Like the kids at Bergtraum High, it was Parasite Rex, first published in 2000, which really grabbed me. The book is a remarkably compressed account of the evolutionary strategies of a range of parasitic species, from microscopic blood flukes to 60-foot tapeworms. Along with some wonderfully lurid accounts of parasitic behavior, Parasite Rex provides a great overview of how recent findings about parasitic life are affecting all the life sciences. It also chronicles the tremendous and devastating impact of parasites on world health. I spoke to Zimmer in a coffeehouse not far from the NYU library where he is researching a new book on the beginnings of Neurology.
Dike Blair: It seems as if contemporary science writing is offering theory in the public arena. Are scientists presenting their theories to the public and their peers simultaneously?
Carl Zimmer: It's a funny thing. Popular science writing has grown pretty steadily from the 1970s; it's become a substantial portion of what people read. It does offer an opportunity for public scientific intellectuals, like an E. O. Wilson or Stephen Jay Gould, to voice their theories on this and that. It's a tricky thing because a lot of times the theory that's being offered to the public hasn't been run along the` parallel track, which includes doing basic research, publishing in scientific journals--all the unsexy, underpaid work that makes any scientific idea fly, or not.
Dike Blair: Does persuasive writing sometimes cloud the scientific discipline?

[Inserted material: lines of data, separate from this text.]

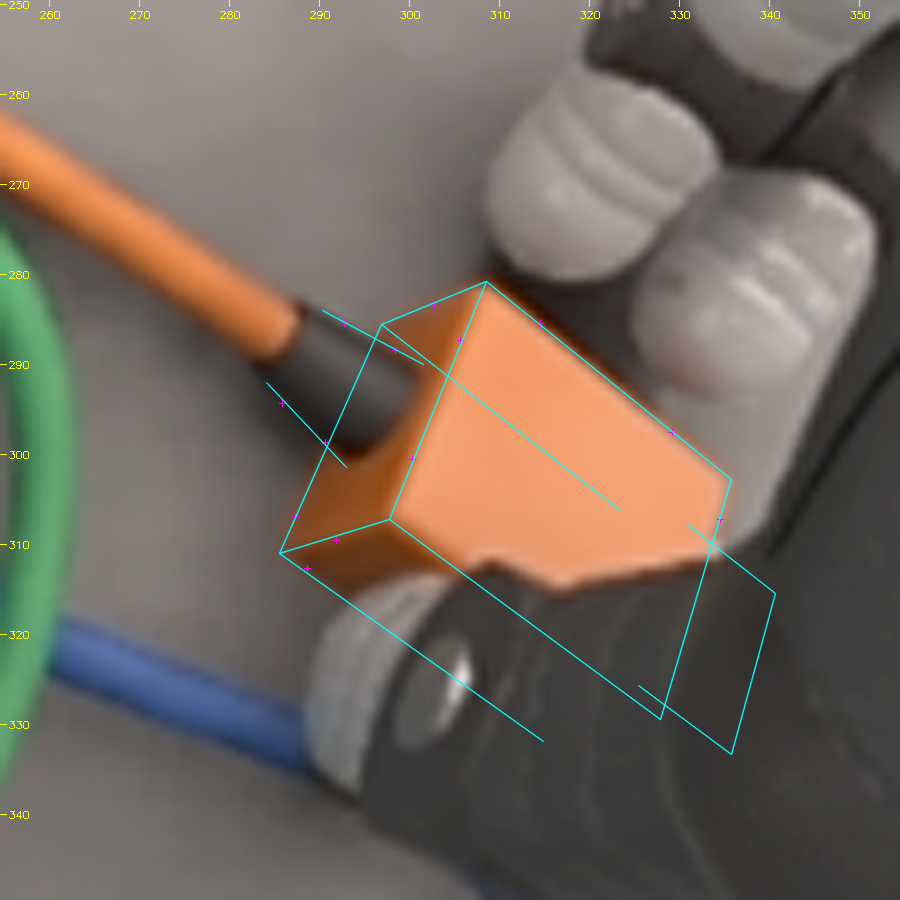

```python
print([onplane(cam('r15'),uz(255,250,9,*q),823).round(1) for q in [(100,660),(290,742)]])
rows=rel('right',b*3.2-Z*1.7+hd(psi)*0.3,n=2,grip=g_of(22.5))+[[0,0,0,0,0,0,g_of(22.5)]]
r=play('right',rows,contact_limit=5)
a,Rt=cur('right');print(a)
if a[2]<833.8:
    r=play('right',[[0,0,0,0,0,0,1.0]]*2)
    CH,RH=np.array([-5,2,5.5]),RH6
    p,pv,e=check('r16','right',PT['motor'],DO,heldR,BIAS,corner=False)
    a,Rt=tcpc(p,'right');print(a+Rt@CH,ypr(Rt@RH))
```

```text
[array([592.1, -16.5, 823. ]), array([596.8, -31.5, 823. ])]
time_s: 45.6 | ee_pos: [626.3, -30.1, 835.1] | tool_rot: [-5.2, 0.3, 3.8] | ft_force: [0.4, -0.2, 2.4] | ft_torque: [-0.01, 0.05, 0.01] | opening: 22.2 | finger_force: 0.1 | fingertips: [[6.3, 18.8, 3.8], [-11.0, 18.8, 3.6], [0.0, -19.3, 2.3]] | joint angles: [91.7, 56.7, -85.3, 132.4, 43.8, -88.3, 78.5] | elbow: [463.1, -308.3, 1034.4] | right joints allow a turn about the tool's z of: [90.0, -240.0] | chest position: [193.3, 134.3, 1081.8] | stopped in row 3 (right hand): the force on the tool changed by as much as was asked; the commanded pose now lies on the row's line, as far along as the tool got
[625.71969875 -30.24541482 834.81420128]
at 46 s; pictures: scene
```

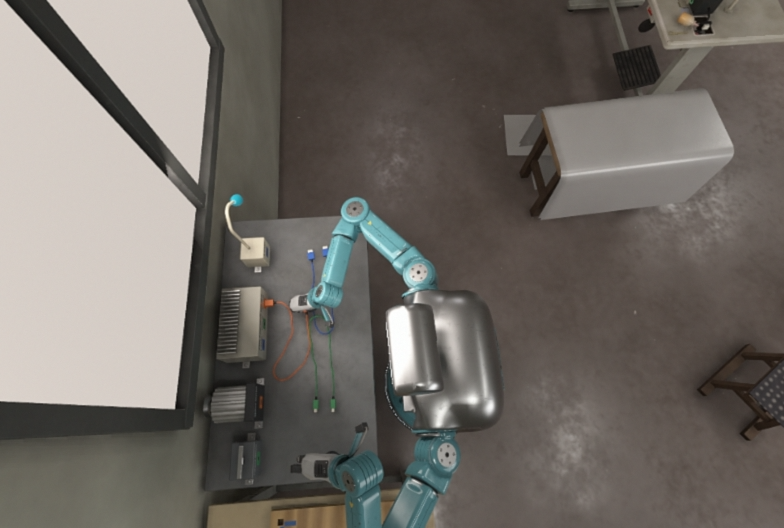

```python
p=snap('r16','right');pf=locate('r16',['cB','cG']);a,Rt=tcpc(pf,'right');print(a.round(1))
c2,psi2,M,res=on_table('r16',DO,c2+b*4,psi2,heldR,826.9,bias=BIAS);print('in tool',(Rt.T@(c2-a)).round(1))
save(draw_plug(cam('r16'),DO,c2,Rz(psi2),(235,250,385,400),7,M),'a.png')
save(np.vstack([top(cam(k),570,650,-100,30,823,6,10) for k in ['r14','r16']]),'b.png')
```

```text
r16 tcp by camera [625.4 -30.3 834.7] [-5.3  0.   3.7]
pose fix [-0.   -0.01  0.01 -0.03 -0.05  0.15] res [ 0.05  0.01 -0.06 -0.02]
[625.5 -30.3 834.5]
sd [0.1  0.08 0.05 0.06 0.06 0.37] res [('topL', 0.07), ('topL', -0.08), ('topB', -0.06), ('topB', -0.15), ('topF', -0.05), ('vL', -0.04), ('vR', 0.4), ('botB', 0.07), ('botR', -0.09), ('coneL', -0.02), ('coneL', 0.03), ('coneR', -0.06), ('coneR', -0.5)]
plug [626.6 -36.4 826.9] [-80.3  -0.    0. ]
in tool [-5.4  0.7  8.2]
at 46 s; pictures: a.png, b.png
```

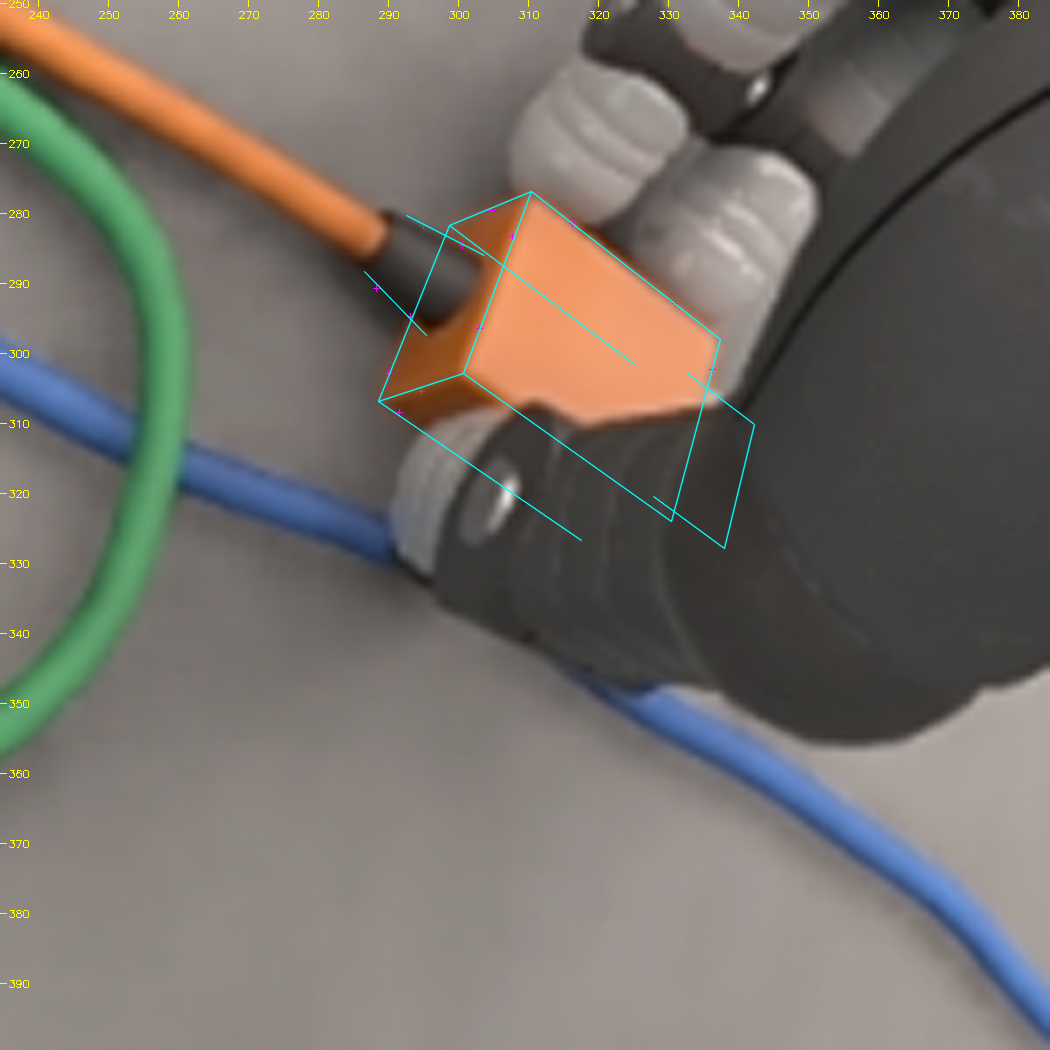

Carl Zimmer: I know that there's probably an element of jealousy, but it certainly exasperates scientists who have done decades of unglamorous work in their given fields when people like Jared Diamond or Stephen Jay Gould come along and use their pulpit, so to speak, to express differing views.
Dike Blair: Is there any notion that the science writer functions as a curator to weave together disparate areas of research?
Carl Zimmer: I would agree with that. It's something of the way I see my role. It may seem as if I'm putting across an idiosyncratic idea, but that's not true. I'm just putting together what the scientific community has already come to realize. The ideas have been kicked around in small papers. The sad thing, to me, is that people do wonderful research on some strange animal and they publish in some journal that, maybe, only 500 people in the world read. It's nice to be able to bring their work to a public-at-large that is interested in this stuff.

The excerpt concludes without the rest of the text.